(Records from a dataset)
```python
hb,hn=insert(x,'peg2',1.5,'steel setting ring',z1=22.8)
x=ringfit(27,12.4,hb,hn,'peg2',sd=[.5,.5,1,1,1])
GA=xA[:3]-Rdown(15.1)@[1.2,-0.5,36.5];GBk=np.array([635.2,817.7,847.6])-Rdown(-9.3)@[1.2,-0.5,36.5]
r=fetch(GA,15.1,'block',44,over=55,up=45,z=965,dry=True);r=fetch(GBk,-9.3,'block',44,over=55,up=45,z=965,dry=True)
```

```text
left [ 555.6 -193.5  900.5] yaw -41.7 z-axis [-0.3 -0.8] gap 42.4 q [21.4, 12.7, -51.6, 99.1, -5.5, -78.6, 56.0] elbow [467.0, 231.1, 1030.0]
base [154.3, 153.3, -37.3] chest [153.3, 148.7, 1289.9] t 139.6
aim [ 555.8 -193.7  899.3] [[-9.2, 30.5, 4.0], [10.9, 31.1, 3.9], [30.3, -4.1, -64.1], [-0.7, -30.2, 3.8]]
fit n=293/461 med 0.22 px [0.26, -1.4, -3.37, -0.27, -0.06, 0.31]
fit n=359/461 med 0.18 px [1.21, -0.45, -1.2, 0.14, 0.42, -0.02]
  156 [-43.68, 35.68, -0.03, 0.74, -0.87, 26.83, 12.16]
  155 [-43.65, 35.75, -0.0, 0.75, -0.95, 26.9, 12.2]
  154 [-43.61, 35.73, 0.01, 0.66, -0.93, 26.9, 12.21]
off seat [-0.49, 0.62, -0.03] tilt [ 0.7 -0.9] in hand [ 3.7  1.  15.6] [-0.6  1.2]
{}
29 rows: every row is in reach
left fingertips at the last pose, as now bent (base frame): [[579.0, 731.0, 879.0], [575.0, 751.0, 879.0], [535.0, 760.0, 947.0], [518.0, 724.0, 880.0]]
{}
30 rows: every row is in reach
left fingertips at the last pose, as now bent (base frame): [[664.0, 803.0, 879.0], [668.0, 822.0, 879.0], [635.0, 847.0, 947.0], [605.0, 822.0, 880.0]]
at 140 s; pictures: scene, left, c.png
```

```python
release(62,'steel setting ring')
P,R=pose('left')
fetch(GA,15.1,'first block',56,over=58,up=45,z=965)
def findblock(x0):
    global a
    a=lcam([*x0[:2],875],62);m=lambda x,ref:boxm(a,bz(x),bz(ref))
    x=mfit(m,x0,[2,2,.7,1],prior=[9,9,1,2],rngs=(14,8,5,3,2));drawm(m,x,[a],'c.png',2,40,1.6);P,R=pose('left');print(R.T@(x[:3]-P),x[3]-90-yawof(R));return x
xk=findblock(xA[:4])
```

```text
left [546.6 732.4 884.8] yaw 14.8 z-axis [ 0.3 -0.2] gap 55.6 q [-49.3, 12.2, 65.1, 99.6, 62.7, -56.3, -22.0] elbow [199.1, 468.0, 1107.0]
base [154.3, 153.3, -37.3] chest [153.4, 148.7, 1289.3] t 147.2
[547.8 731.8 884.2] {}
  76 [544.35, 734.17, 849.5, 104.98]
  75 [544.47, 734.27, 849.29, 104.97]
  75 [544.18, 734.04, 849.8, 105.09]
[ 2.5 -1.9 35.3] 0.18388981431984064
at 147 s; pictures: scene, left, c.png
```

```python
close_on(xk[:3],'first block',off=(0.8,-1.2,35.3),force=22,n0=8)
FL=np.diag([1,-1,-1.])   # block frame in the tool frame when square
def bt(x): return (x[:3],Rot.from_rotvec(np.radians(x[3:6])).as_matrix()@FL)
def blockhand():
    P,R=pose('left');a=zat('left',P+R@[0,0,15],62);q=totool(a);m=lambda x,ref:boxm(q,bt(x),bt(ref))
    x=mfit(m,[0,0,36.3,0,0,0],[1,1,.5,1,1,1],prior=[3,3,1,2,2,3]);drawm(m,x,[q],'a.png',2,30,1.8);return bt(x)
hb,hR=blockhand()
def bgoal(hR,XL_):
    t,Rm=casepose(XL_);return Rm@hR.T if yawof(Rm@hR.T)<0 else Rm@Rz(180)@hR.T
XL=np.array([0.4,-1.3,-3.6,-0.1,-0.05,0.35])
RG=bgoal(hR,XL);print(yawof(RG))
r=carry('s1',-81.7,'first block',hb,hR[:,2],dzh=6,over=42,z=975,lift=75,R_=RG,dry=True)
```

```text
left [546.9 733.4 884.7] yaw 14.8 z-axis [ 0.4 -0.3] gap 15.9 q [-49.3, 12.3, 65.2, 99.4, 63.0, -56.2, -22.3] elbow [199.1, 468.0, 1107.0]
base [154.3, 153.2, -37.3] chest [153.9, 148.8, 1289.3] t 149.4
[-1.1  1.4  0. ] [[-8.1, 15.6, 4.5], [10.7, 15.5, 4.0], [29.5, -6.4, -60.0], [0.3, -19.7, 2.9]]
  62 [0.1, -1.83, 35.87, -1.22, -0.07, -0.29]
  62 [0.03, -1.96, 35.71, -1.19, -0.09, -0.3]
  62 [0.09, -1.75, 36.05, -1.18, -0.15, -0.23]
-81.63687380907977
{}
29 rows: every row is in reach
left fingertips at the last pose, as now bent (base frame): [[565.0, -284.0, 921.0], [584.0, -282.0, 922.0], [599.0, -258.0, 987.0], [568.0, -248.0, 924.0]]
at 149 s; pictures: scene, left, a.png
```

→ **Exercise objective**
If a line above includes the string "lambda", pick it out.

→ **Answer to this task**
    a=lcam([*x0[:2],875],62);m=lambda x,ref:boxm(a,bz(x),bz(ref))
    P,R=pose('left');a=zat('left',P+R@[0,0,15],62);q=totool(a);m=lambda x,ref:boxm(q,bt(x),bt(ref))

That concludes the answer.